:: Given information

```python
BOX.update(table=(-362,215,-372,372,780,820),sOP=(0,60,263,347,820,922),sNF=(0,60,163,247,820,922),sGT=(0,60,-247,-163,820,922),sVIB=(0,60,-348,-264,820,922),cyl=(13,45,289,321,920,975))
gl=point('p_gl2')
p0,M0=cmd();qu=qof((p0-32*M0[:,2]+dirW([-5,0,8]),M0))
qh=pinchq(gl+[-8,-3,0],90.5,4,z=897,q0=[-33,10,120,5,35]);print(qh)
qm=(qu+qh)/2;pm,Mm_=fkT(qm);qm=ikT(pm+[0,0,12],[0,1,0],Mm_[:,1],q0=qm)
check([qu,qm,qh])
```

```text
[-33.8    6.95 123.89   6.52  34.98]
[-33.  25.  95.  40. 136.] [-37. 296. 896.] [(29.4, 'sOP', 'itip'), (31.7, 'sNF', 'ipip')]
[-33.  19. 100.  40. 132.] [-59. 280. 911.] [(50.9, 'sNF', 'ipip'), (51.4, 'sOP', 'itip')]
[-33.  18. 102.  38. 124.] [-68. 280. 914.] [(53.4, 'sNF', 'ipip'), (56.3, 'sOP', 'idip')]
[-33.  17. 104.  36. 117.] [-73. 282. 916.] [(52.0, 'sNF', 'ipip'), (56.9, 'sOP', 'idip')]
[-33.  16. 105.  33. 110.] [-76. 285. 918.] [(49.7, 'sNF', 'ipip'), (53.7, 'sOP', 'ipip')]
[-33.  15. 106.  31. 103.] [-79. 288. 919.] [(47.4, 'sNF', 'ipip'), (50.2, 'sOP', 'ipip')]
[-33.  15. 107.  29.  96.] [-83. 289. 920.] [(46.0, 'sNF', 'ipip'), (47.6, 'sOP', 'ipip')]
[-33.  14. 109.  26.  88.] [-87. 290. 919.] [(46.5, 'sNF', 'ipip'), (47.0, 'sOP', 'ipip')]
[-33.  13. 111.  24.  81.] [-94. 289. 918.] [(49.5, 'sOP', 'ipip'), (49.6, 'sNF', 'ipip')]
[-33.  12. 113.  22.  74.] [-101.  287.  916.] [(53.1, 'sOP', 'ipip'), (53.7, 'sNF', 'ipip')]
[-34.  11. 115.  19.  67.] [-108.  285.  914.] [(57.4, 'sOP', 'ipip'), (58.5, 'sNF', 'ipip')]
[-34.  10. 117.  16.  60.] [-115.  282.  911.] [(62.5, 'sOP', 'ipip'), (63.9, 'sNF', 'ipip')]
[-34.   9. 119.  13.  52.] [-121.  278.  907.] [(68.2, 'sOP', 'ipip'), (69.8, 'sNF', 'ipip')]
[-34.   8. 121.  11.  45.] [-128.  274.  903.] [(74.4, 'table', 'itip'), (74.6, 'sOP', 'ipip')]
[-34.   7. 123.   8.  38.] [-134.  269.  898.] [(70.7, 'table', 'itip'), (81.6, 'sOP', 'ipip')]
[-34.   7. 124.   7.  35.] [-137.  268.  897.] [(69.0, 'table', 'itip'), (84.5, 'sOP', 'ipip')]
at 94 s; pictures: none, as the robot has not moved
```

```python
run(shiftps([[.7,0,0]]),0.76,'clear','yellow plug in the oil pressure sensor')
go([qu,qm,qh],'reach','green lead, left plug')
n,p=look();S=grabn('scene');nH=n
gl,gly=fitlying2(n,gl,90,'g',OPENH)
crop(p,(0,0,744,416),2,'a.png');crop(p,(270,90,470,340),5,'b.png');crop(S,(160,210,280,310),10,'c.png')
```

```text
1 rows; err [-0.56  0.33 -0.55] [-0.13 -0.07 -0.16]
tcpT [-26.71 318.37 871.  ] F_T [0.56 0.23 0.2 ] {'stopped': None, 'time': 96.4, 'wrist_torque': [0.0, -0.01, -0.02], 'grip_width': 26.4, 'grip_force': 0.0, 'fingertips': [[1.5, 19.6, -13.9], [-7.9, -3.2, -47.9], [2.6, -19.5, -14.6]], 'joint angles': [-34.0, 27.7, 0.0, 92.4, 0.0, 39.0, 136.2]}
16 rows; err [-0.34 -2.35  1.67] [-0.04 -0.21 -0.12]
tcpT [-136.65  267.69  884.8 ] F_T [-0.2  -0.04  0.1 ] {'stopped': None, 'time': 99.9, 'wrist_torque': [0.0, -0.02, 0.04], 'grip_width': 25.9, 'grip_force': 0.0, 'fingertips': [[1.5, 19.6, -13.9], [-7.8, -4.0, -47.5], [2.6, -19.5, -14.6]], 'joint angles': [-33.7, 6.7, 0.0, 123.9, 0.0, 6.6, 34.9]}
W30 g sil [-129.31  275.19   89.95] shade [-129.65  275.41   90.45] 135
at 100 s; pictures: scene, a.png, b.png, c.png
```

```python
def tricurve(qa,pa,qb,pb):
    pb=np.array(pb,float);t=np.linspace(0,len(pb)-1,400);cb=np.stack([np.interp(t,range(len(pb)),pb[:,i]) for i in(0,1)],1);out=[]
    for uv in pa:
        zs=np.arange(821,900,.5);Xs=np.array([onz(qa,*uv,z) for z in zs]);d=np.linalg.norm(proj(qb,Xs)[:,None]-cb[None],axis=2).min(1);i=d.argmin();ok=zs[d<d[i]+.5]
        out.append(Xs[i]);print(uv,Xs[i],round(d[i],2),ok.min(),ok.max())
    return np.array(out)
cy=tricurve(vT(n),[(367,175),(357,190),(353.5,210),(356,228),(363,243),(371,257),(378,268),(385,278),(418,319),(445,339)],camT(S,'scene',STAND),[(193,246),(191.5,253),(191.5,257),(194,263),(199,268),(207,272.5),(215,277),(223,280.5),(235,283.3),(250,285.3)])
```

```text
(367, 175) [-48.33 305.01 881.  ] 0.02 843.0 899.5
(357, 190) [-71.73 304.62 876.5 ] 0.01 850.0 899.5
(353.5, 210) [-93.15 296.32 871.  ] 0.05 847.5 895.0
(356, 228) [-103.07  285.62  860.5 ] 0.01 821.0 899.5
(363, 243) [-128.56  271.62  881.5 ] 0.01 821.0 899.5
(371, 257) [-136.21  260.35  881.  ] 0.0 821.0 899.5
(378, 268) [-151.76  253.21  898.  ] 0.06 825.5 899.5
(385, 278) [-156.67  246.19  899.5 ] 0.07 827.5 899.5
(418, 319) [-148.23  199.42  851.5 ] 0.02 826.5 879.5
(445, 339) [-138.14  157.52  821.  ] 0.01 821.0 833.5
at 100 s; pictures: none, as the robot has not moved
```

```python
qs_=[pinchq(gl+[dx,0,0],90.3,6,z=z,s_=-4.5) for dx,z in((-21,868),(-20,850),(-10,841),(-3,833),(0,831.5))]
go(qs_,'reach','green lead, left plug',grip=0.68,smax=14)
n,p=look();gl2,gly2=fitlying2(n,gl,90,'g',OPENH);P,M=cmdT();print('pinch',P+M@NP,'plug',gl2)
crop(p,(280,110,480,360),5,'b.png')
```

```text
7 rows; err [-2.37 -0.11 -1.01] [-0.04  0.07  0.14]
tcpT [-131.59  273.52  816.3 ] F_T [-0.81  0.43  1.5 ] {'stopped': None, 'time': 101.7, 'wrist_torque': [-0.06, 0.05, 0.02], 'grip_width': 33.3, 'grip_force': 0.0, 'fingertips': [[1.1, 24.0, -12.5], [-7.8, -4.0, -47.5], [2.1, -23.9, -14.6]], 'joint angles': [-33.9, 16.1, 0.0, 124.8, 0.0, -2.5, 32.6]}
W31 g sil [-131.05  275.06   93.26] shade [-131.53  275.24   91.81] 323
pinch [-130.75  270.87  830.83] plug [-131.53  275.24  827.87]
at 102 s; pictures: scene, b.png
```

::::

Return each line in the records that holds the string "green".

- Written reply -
go([qu,qm,qh],'reach','green lead, left plug')
go(qs_,'reach','green lead, left plug',grip=0.68,smax=14)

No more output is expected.